RA: Dr Holland thank you for agreeing to take part. Could you please start by telling me about AstraZeneca’s personalised healthcare strategy?

BH: At AstraZeneca we always try to put the patient first and so our personalised healthcare strategy has the patient at the heart of what we’re doing.

It’s about getting the right drug to the right patient at the right dose. The way we approach this is by trying to discover and identify markers, some of them biological and novel, some of them perhaps combinations of measurements that are taken as part of normal treatment practice, but markers that recognise and identify the patients who are going to get particular benefit from our medicines, whether it be improved efficacy or perhaps the avoidance of safety issues.

We can then carry those markers forward as we discover and develop our medicines, and ultimately try to get regulatory approval for those markers at the same time as we get the drugs approved so they can be launched together.

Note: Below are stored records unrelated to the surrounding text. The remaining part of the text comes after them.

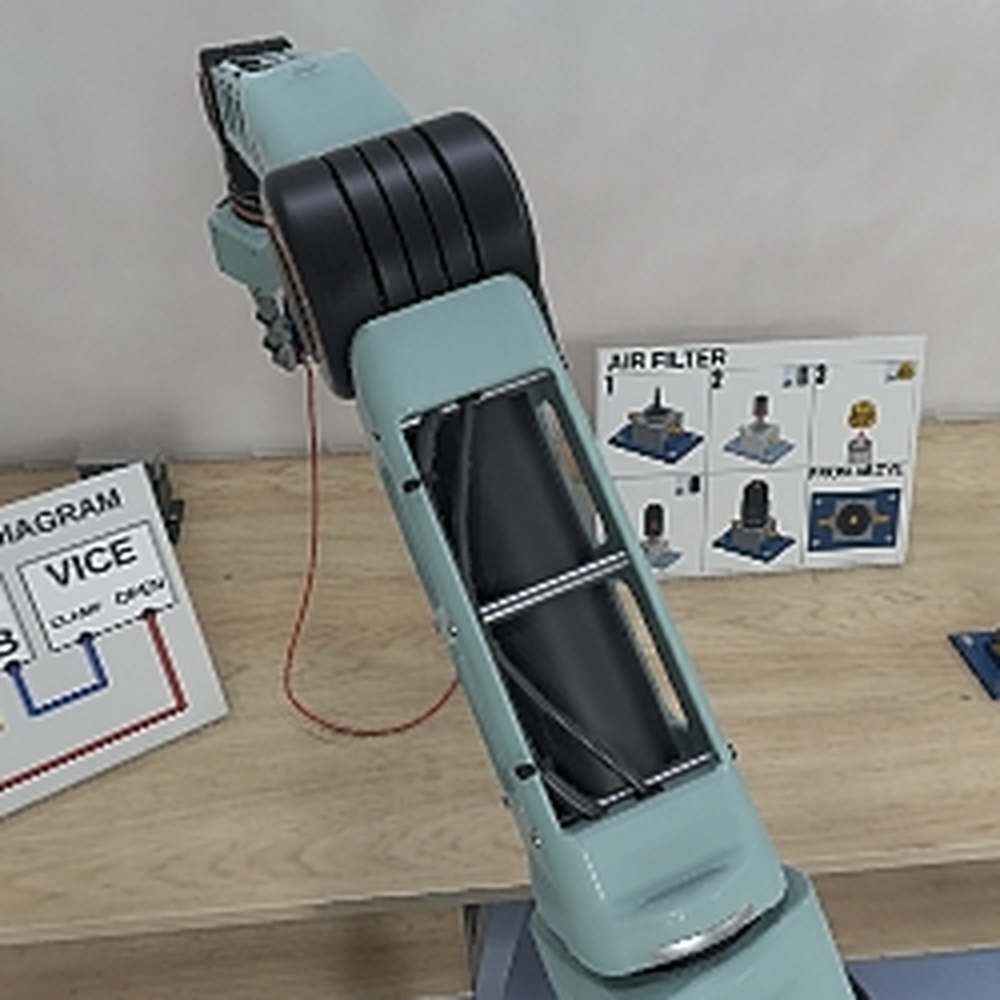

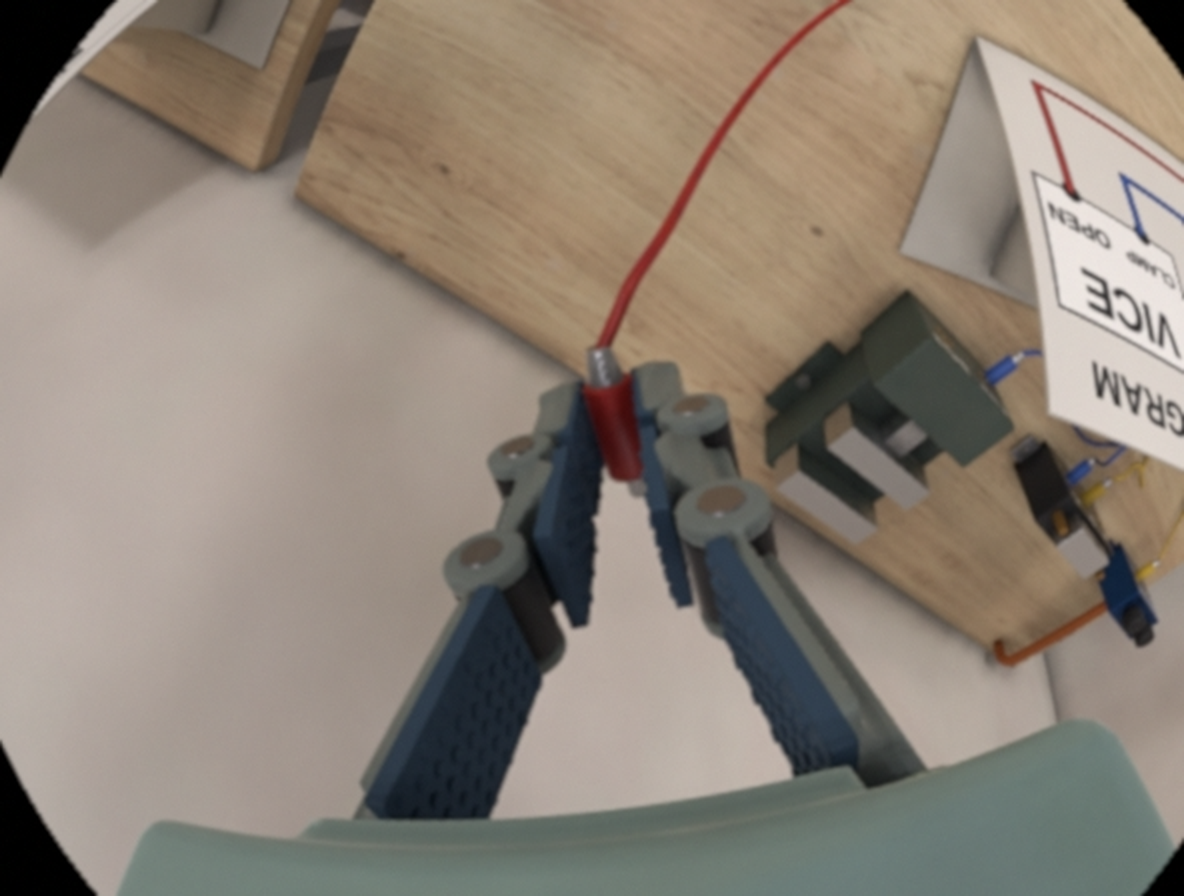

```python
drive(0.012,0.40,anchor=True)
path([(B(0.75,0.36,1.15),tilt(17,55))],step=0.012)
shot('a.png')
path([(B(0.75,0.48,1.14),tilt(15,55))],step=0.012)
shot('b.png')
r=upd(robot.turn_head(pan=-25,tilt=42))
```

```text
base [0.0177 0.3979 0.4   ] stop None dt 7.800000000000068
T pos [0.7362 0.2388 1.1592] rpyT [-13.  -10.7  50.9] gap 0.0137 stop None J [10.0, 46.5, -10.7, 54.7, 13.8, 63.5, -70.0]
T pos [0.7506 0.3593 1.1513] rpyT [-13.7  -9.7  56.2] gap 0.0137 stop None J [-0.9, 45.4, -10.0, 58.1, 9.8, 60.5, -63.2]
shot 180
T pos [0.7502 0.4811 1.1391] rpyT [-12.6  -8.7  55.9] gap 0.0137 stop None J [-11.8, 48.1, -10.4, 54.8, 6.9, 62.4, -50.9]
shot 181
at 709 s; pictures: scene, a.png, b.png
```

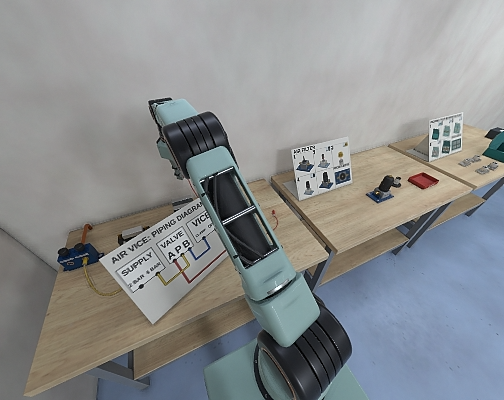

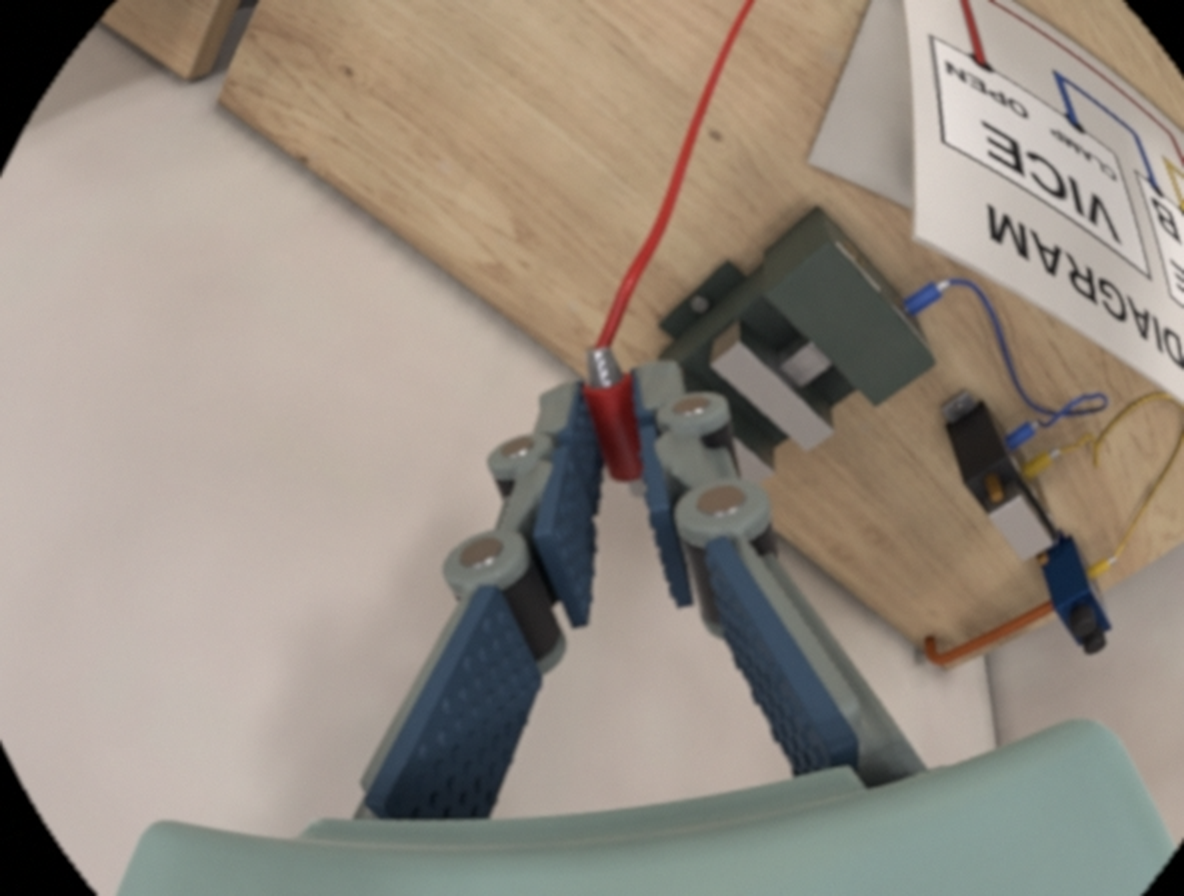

RA: In what disease areas is personalised medicine the most advanced, and what success stories have you noted with personalised medicine?

BH: Across the industry we all recognise the huge advances that there have been in understanding cancer biology. It’s that deep understanding of the molecular pathology of the disease that underpins a lot of the recent advances in personalised healthcare.

We see that in AstraZeneca as other companies have seen it in their own portfolios. But it’s not confined to cancer. We are now finding that it’s becoming important in all the disease areas. I recently reviewed the portfolio of drugs in development at AstraZeneca from first GLP toxicology through to and including phase III, and more than two thirds of the drugs that we have are following a personalised healthcare strategy – covering various therapeutic areas.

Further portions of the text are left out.